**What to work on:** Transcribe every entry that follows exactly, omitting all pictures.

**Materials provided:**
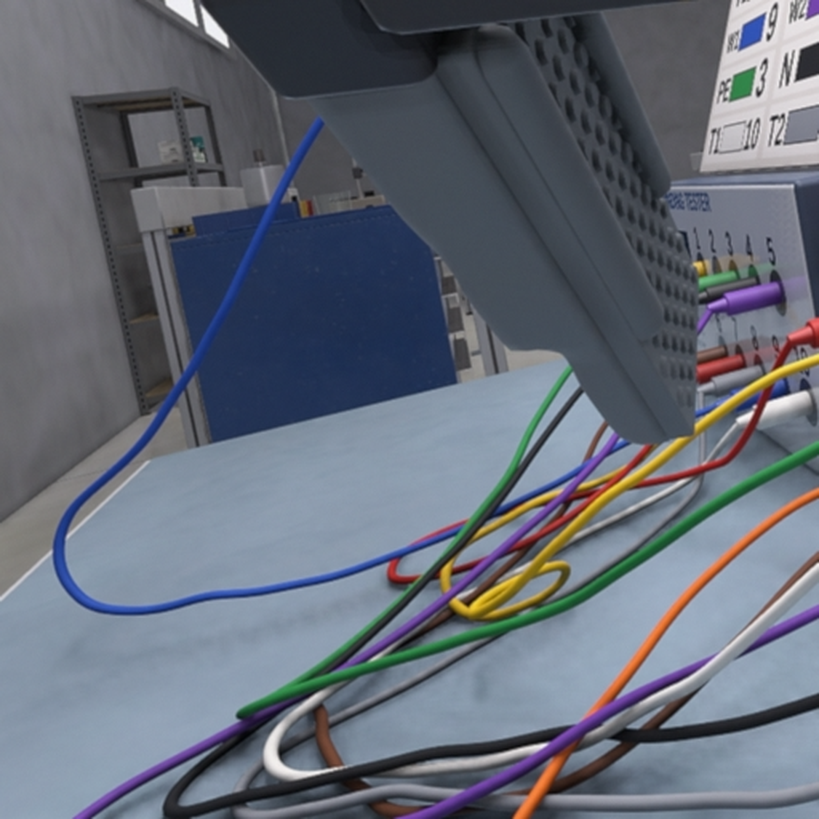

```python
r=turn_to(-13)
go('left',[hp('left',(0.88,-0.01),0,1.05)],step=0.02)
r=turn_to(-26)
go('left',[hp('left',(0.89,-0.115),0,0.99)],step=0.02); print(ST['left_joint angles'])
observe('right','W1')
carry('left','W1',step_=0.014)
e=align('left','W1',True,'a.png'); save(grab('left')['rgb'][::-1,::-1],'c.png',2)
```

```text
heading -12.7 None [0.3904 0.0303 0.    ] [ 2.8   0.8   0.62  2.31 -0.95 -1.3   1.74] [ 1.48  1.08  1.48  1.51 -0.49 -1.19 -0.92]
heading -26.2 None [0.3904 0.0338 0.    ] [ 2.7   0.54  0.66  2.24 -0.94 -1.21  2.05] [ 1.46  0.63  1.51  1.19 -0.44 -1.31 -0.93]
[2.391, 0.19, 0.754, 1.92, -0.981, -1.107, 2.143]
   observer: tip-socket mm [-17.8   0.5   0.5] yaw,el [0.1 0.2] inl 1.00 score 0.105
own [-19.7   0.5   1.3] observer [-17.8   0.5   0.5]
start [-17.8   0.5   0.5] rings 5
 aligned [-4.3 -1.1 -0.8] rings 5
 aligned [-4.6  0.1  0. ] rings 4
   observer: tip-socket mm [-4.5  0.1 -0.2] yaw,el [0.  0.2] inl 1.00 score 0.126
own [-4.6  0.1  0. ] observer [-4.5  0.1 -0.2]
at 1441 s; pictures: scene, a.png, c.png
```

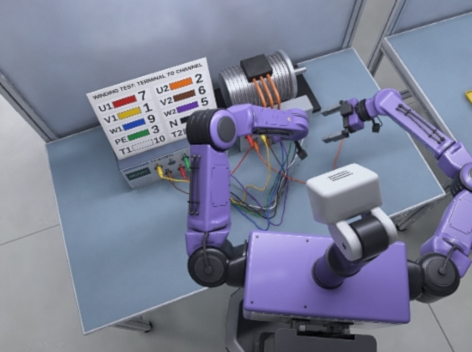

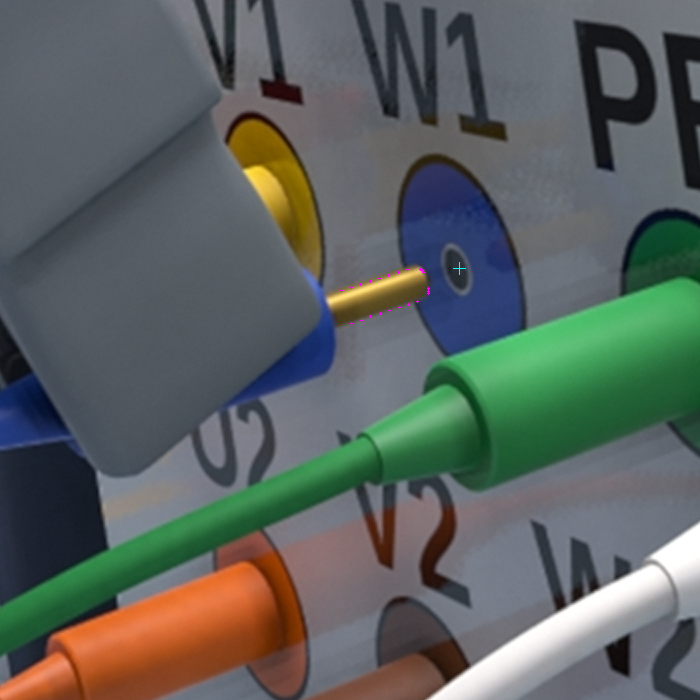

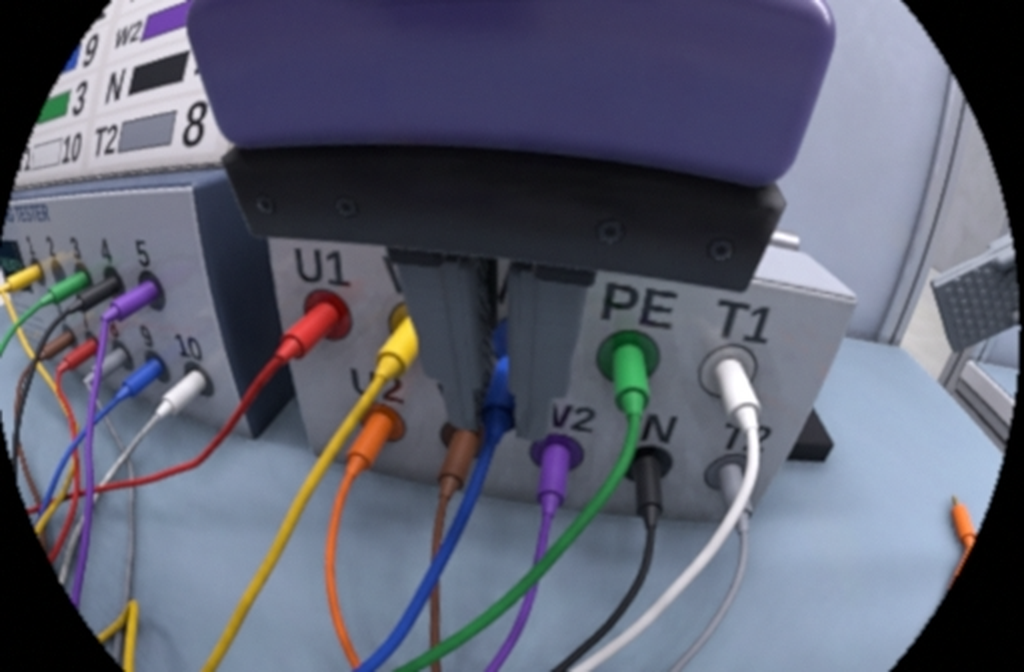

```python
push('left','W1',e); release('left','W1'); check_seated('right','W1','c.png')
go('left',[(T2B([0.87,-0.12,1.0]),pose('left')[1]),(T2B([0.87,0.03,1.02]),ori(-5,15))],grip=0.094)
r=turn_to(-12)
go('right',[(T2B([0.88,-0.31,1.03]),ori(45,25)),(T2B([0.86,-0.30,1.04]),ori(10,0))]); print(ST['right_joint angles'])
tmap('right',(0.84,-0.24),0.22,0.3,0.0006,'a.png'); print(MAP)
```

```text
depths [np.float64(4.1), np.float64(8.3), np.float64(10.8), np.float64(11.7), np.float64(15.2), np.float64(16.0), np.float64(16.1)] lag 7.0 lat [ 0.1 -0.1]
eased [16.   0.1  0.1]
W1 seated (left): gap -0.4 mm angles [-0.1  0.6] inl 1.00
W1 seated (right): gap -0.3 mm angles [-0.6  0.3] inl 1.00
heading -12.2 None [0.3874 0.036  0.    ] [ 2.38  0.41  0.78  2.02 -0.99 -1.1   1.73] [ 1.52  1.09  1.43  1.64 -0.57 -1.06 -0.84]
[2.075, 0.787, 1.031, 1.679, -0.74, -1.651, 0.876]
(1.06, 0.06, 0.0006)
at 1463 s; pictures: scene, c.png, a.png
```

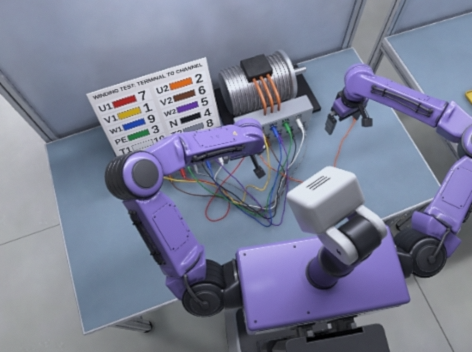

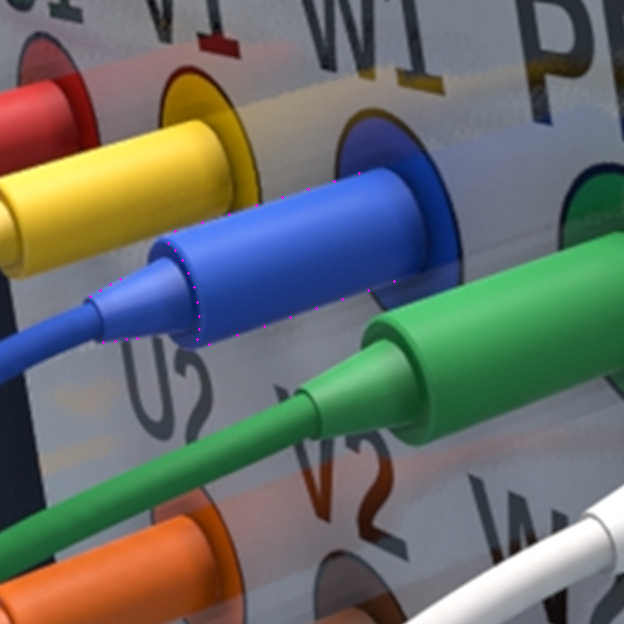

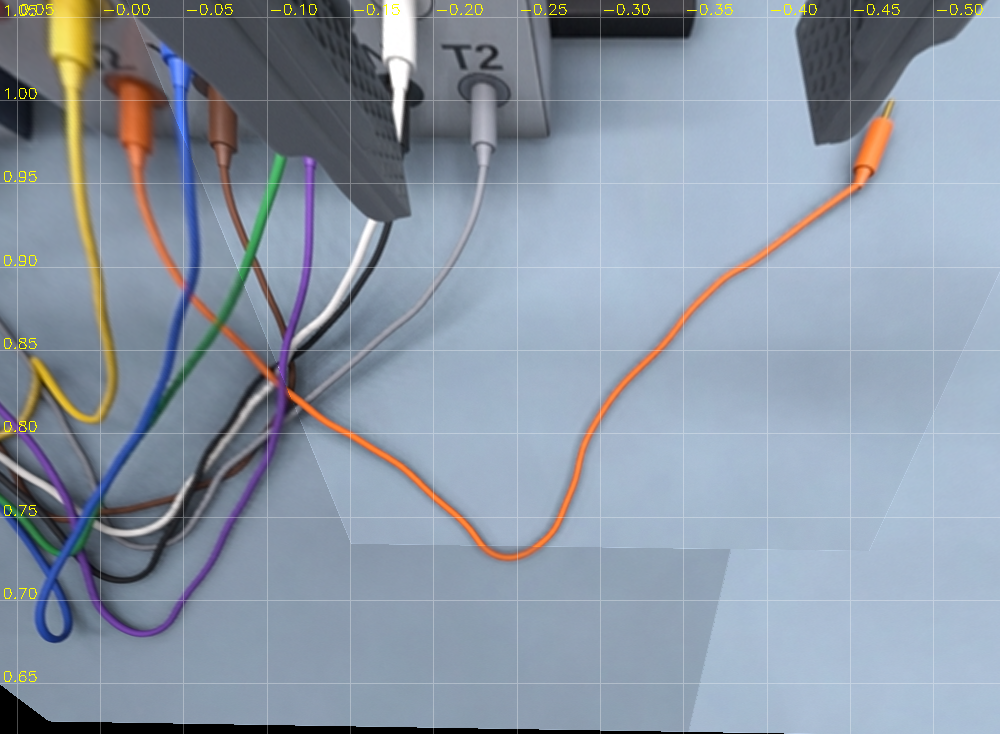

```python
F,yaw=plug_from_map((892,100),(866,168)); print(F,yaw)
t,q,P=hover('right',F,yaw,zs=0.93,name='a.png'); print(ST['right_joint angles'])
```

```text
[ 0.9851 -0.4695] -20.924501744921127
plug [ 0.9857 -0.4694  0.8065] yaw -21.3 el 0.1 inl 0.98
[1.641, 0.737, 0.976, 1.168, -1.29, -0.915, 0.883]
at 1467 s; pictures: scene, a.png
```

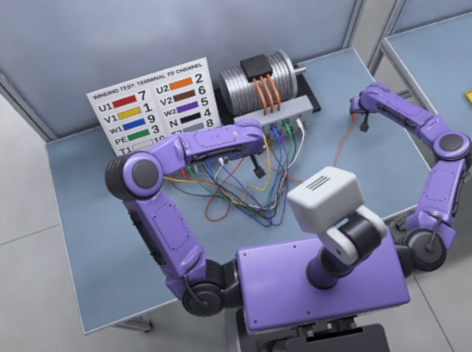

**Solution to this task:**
```python
r=turn_to(-13)
go('left',[hp('left',(0.88,-0.01),0,1.05)],step=0.02)
r=turn_to(-26)
go('left',[hp('left',(0.89,-0.115),0,0.99)],step=0.02); print(ST['left_joint angles'])
observe('right','W1')
carry('left','W1',step_=0.014)
e=align('left','W1',True,'a.png'); save(grab('left')['rgb'][::-1,::-1],'c.png',2)
```

```text
heading -12.7 None [0.3904 0.0303 0.    ] [ 2.8   0.8   0.62  2.31 -0.95 -1.3   1.74] [ 1.48  1.08  1.48  1.51 -0.49 -1.19 -0.92]
heading -26.2 None [0.3904 0.0338 0.    ] [ 2.7   0.54  0.66  2.24 -0.94 -1.21  2.05] [ 1.46  0.63  1.51  1.19 -0.44 -1.31 -0.93]
[2.391, 0.19, 0.754, 1.92, -0.981, -1.107, 2.143]
   observer: tip-socket mm [-17.8   0.5   0.5] yaw,el [0.1 0.2] inl 1.00 score 0.105
own [-19.7   0.5   1.3] observer [-17.8   0.5   0.5]
start [-17.8   0.5   0.5] rings 5
 aligned [-4.3 -1.1 -0.8] rings 5
 aligned [-4.6  0.1  0. ] rings 4
   observer: tip-socket mm [-4.5  0.1 -0.2] yaw,el [0.  0.2] inl 1.00 score 0.126
own [-4.6  0.1  0. ] observer [-4.5  0.1 -0.2]
at 1441 s; pictures: scene, a.png, c.png
```




```python
push('left','W1',e); release('left','W1'); check_seated('right','W1','c.png')
go('left',[(T2B([0.87,-0.12,1.0]),pose('left')[1]),(T2B([0.87,0.03,1.02]),ori(-5,15))],grip=0.094)
r=turn_to(-12)
go('right',[(T2B([0.88,-0.31,1.03]),ori(45,25)),(T2B([0.86,-0.30,1.04]),ori(10,0))]); print(ST['right_joint angles'])
tmap('right',(0.84,-0.24),0.22,0.3,0.0006,'a.png'); print(MAP)
```

```text
depths [np.float64(4.1), np.float64(8.3), np.float64(10.8), np.float64(11.7), np.float64(15.2), np.float64(16.0), np.float64(16.1)] lag 7.0 lat [ 0.1 -0.1]
eased [16.   0.1  0.1]
W1 seated (left): gap -0.4 mm angles [-0.1  0.6] inl 1.00
W1 seated (right): gap -0.3 mm angles [-0.6  0.3] inl 1.00
heading -12.2 None [0.3874 0.036  0.    ] [ 2.38  0.41  0.78  2.02 -0.99 -1.1   1.73] [ 1.52  1.09  1.43  1.64 -0.57 -1.06 -0.84]
[2.075, 0.787, 1.031, 1.679, -0.74, -1.651, 0.876]
(1.06, 0.06, 0.0006)
at 1463 s; pictures: scene, c.png, a.png
```




```python
F,yaw=plug_from_map((892,100),(866,168)); print(F,yaw)
t,q,P=hover('right',F,yaw,zs=0.93,name='a.png'); print(ST['right_joint angles'])
```

```text
[ 0.9851 -0.4695] -20.924501744921127
plug [ 0.9857 -0.4694  0.8065] yaw -21.3 el 0.1 inl 0.98
[1.641, 0.737, 0.976, 1.168, -1.29, -0.915, 0.883]
at 1467 s; pictures: scene, a.png
```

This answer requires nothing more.